Hazret Mevlana’nın vuslat yılını uluslararası anmayla anan Mevlevi mirası ve tasavvuf izleriyle derinleşen bir yolculuk.

Mevlana Kültür Merkezi’nde gerçekleştirilen Hazreti Mevlana’nın 752. Vuslat Yıl Dönümü Uluslararası Anma Törenleri, Kur’ân-ı Kerim tilavetiyle başlayan programda izleyicileri derin bir huzura taşıdı. Etkinliklere ilişkin konuşmalarda, Mevlana’nın aşk ve yol anlatısı, Kur’an’a olan bağlılık ve Peygamber Efendimiz’e duyulan sevgi vurgulanarak katılımcılara iletildi.
Resmi konuşmalarda, Mevlana’nın kıymetli sözlerinin ortaya koyduğu mesajın bir tasavvuf halesiyle doldurulduğu, bir şair ya da yazarın kaleminden çıkmadığı; Allah aşkı ve Peygamber sevgisiyle yoğrulan bir yolun temsilcisi olduğuna dikkat çekildi. Konuşmada ayrıca Mesnevi’nin, Mevlana’nın Yaratan’a olan yolculuğunu kayda geçirdiği, tefsire benzeyen ve Hak Aşıklarının Kitabı olarak anılan bir eser olduğu ifade edildi.

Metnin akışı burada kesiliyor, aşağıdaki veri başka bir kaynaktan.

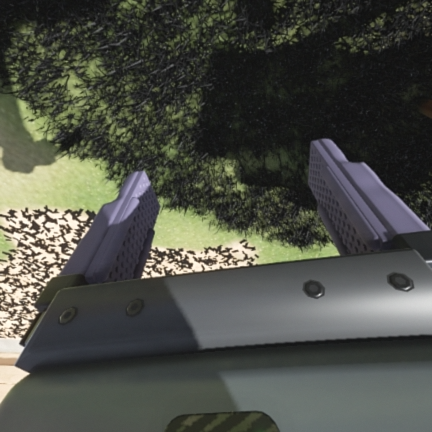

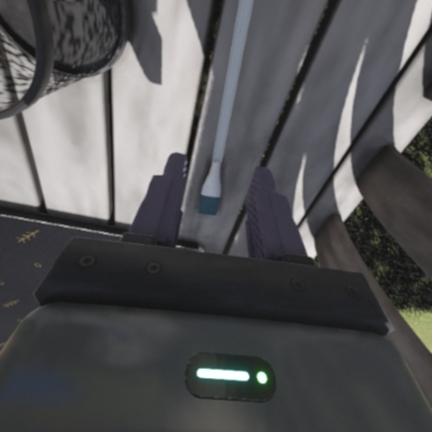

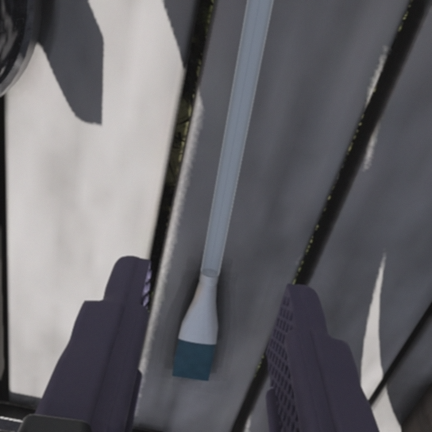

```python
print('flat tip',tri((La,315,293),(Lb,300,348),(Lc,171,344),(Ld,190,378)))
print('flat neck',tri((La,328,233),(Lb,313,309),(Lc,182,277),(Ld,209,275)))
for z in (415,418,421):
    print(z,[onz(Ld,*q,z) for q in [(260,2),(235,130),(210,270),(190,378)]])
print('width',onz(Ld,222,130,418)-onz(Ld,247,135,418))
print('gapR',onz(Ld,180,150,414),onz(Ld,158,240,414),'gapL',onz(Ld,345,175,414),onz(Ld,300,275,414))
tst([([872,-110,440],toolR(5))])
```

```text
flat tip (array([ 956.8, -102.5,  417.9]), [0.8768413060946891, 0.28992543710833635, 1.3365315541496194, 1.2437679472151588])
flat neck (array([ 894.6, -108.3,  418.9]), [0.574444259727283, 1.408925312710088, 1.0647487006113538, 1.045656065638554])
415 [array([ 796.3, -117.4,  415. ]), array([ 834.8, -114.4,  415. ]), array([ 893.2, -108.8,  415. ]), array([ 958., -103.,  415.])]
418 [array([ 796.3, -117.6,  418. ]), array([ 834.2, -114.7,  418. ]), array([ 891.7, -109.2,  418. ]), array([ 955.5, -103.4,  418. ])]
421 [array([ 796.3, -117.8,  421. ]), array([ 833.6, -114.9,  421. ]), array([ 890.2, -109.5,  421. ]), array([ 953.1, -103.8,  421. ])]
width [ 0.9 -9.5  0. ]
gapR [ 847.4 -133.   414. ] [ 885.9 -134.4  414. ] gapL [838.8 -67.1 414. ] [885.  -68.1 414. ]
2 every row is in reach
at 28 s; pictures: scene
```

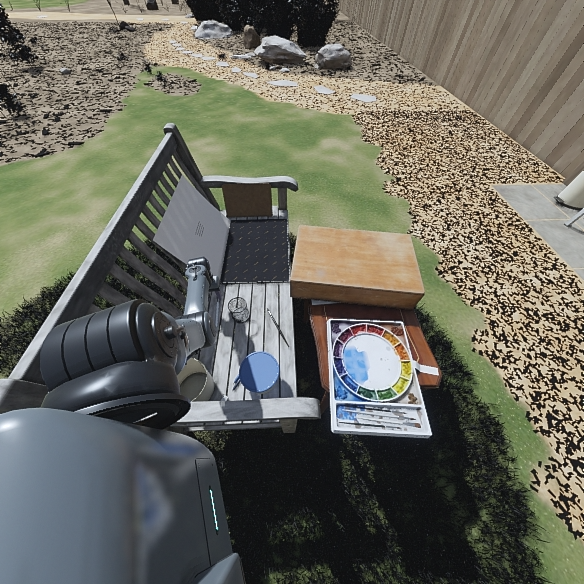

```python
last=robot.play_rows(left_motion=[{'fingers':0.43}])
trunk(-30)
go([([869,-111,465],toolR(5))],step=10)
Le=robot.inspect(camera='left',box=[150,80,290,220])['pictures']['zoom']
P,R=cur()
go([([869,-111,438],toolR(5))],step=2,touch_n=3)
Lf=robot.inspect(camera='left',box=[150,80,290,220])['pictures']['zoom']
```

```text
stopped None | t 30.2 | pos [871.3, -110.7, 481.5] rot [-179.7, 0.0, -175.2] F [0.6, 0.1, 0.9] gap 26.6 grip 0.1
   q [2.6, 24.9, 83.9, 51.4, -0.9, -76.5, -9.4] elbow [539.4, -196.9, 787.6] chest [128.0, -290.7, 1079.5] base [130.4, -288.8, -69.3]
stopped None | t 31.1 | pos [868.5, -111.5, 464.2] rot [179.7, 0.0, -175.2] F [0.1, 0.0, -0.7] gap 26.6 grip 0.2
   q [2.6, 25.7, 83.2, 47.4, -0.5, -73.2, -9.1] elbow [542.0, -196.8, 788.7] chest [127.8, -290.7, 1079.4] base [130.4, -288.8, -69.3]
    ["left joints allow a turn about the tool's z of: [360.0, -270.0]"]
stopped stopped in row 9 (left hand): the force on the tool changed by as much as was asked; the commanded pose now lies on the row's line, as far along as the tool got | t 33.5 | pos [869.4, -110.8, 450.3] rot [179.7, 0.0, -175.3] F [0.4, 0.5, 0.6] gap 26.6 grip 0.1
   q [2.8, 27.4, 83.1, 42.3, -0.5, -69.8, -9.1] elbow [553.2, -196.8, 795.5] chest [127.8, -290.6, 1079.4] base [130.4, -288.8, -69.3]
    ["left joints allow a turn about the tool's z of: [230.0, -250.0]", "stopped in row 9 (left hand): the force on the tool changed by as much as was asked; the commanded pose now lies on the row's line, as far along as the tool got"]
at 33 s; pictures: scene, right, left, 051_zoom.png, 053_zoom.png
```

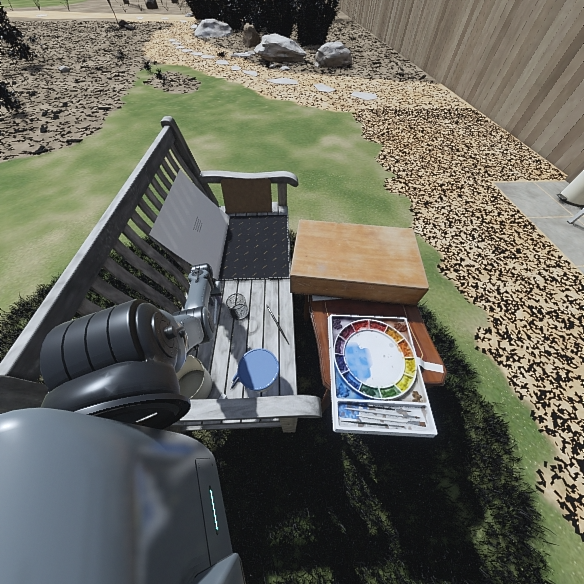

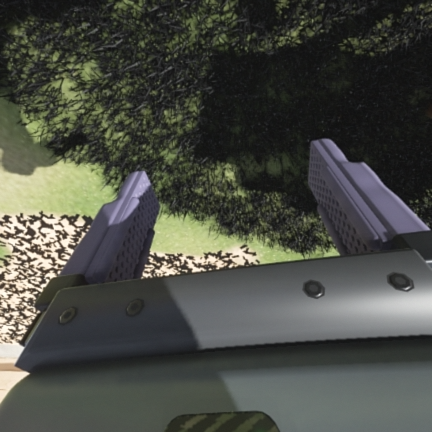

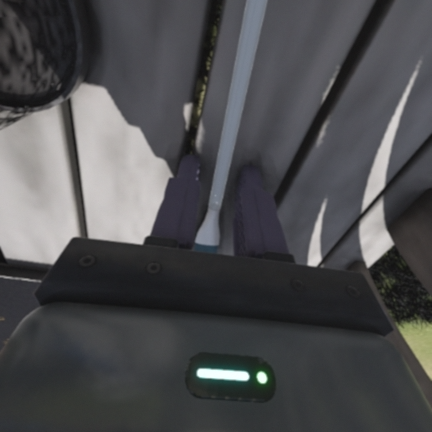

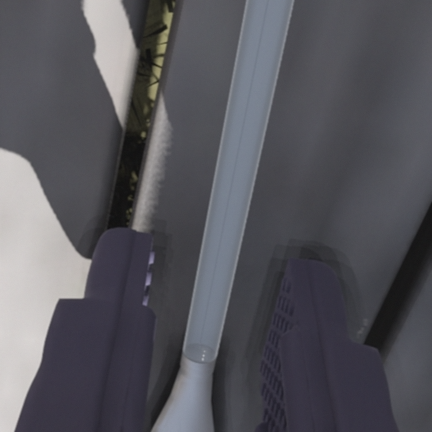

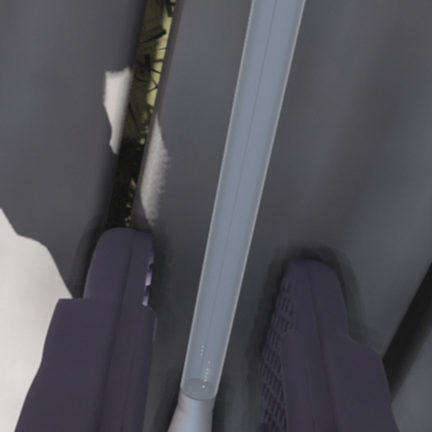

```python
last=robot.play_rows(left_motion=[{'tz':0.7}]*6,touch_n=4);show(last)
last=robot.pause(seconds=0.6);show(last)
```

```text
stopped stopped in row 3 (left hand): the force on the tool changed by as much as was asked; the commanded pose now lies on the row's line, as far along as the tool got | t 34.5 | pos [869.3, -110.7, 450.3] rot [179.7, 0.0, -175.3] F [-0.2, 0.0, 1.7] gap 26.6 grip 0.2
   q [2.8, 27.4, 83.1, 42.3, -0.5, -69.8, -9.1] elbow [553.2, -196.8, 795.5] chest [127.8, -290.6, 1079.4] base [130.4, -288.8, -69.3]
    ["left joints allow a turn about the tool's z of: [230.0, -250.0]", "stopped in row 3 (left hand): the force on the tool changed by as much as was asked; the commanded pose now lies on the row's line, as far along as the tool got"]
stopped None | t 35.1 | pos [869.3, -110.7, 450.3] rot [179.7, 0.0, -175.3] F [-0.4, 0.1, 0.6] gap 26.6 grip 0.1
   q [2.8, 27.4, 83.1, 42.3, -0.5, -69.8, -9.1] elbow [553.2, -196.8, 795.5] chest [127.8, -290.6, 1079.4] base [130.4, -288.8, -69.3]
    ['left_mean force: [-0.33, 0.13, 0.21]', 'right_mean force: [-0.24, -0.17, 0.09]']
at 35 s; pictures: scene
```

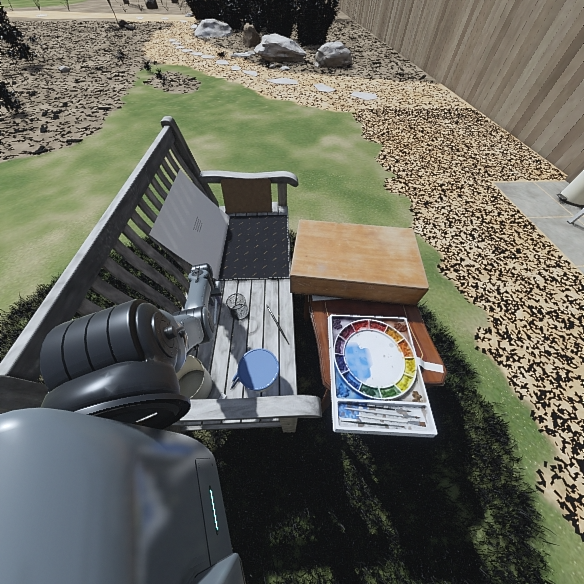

“HERKES İÇİN MESNEVİ’DE BİR NASİP, BİR HİSSE MUTLAKA VARDIR” ifadesiyle Mesnevi’nin, Mevlana’nın yolunda ilerleyen her bireye yol gösterdiği belirtildi. Tasavvufun temel göstergelerinden sema töreninin, Allah’a ulaşma yolunun basamaklarını simge ettiği ve Mevlana ile Mevlevi mirasının manevi zenginliğini gözler önüne serdiği vurgulandı. UNESCO’nun 2008’de İnsanlığın Somut Olmayan Kültürel Mirası Temsili Listesi’ne alınan Mevlevi sema töreninin özgünlüğü, bu kültürel mirasın somut bir yansıması olarak değinildi.
Hizmete yön veren Bakanlık yetkilileri, bu manevi mirası dünya çapında görünür kılmak adına yürütülen çalışmalardan bahsetti. Eserin doğru anlaşılması ve kuşaklar boyu aktarılması amacıyla hayata geçirilen uygulama ve düzenlemeler öne çıkarıldı. Mevlana’yı anlamak ve anlatmanın, onu anlamanın en önemli sorumluluğu olduğuna vurgu yapıldı.
Bu yılki temasının “Huzur Vakti” olduğuna işaret edilerek, Kur’an tilavetleri, ilmi sohbetler, sema mukabelesi ve tasavvuf müziği dinletileriyle geçen 10 günün, toplumsal birlik ve beraberliğin pekiştirilmesi amacına hizmet ettiği belirtildi. Ayrıca Konya ve İstanbul’daki ilgili sanat topluluklarının, Türkiye Kültür Yolu Festivali kapsamındaki faaliyetleriyle Mevlana’nın ilke ve öğretisini yayma çabaları öne çıkarıldı.
“BİLİNSİN Kİ GÜL DERYAMIZDAN BİR DALIN DAHİ KÖK SALIP BOY VERDİĞİ MANEVİ TOPRAKTAN KOPARILMASINA İZİN VERMEYİZ” ilkesine vurgu yapan konuşmacılar, Mevlana’yı şair veya yalnızca bir eser olarak görmek isteyenlerin bilmesi gerektiğini belirtti. Mevlana’yı koruyup yüceltmenin, değerleri yabancılaştırmaya çalışmakla eşdeğer olan düşmanlıklara karşı durmayı gerektirdiğini ifade ettiler. Vuslat’ın 752. yılında Mevlana’yı rahmetle anarken, günümüz dünyasında umutsuzluk düzeyine karşı nice ümit kapılarının bulunduğunu hatırlatıp, Mevlana ocağına çağrıda bulundular ve saygılarını sundular.